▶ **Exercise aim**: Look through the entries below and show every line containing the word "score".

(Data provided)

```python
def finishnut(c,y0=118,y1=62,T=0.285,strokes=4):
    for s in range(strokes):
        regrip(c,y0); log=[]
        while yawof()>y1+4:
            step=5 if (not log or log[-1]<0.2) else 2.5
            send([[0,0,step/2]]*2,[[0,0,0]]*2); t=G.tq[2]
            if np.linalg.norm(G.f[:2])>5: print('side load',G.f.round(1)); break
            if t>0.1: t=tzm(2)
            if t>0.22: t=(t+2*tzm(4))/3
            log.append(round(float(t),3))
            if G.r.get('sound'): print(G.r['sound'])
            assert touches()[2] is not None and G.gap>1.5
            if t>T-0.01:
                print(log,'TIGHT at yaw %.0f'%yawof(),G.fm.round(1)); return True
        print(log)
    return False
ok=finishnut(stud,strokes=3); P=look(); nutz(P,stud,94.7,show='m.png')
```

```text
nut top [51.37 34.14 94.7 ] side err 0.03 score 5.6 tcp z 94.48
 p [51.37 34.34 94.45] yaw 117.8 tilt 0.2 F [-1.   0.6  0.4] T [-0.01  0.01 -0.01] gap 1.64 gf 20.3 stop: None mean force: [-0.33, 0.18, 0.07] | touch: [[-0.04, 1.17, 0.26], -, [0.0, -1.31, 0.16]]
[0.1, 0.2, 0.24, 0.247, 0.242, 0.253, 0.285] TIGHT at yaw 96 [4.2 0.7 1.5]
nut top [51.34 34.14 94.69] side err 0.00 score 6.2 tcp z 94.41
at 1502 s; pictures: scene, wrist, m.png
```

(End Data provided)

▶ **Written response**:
nut top [51.37 34.14 94.7 ] side err 0.03 score 5.6 tcp z 94.48
nut top [51.34 34.14 94.69] side err 0.00 score 6.2 tcp z 94.41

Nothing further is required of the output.